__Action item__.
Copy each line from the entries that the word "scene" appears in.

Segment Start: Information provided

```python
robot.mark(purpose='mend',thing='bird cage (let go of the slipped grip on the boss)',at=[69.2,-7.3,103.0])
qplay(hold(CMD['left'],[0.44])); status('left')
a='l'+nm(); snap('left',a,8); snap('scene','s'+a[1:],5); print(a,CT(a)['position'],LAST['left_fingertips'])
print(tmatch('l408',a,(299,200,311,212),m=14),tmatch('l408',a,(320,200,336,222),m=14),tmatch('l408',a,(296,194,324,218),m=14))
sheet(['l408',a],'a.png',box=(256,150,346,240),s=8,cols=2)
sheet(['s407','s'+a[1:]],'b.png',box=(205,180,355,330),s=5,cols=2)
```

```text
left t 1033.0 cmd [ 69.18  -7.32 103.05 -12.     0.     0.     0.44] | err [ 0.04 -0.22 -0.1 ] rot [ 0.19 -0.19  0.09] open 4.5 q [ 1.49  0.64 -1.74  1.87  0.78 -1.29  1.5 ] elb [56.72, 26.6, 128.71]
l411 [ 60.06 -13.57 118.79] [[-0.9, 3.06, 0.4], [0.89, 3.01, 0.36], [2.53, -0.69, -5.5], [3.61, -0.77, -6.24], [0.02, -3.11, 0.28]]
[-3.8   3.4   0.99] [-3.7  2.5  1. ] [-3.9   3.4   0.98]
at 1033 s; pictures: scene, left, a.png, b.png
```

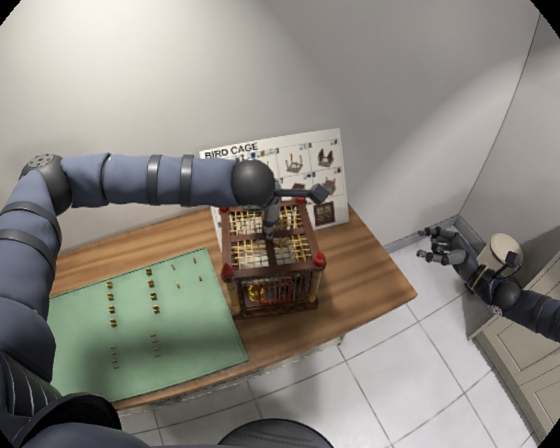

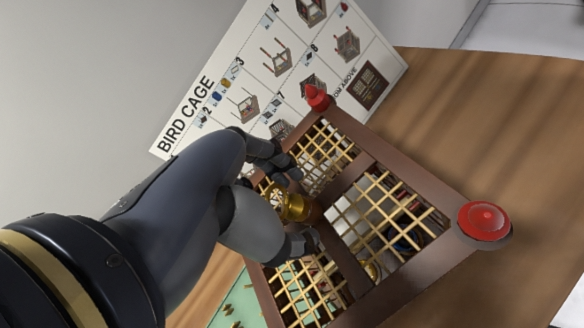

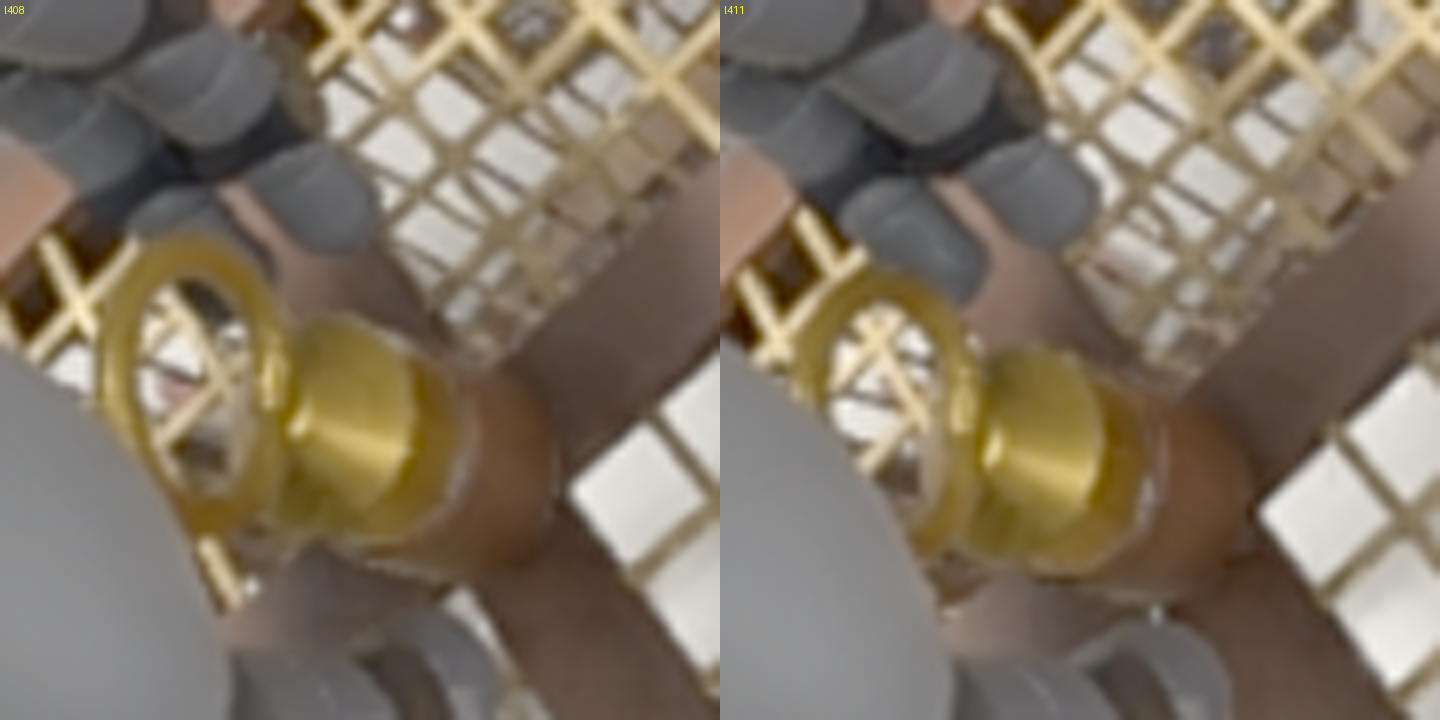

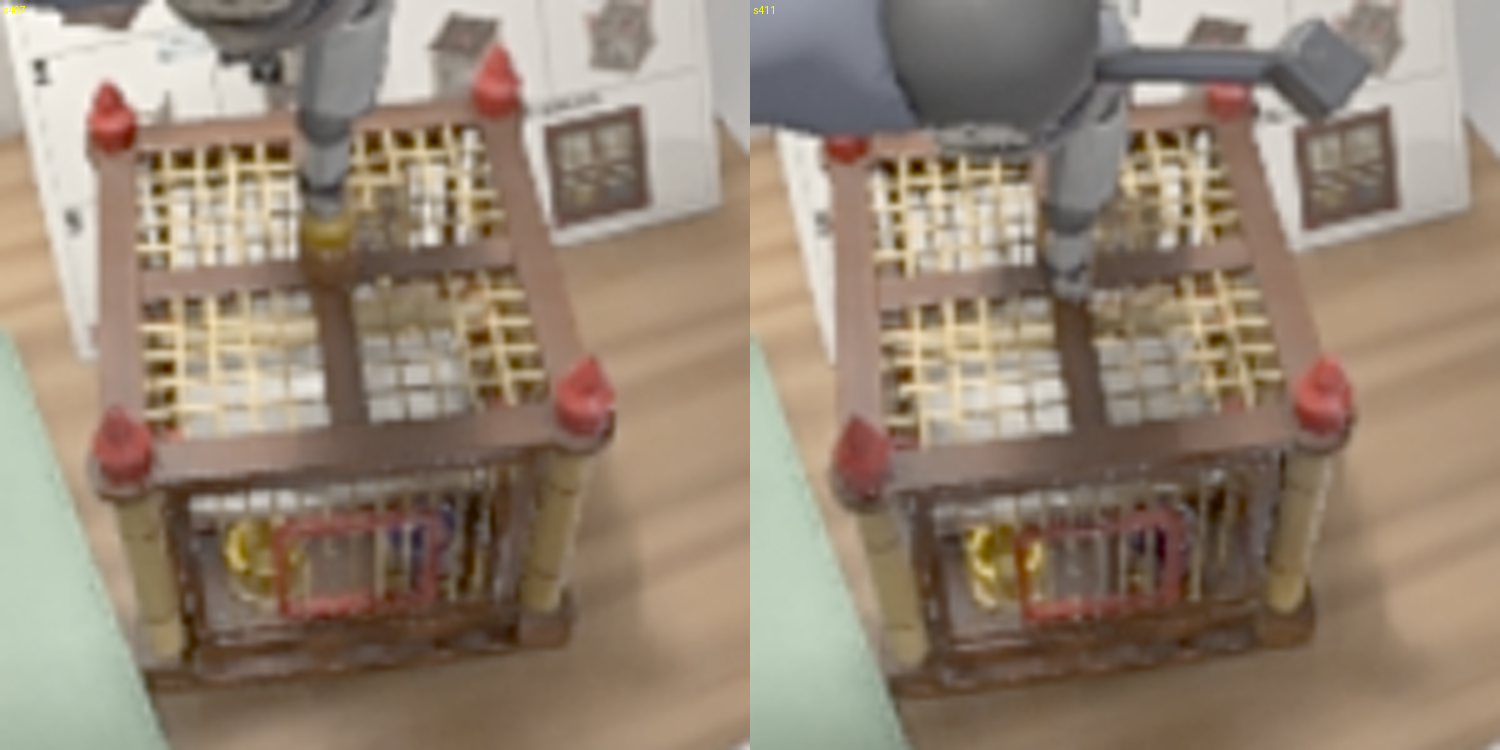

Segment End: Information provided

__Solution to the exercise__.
a='l'+nm(); snap('left',a,8); snap('scene','s'+a[1:],5); print(a,CT(a)['position'],LAST['left_fingertips'])
at 1033 s; pictures: scene, left, a.png, b.png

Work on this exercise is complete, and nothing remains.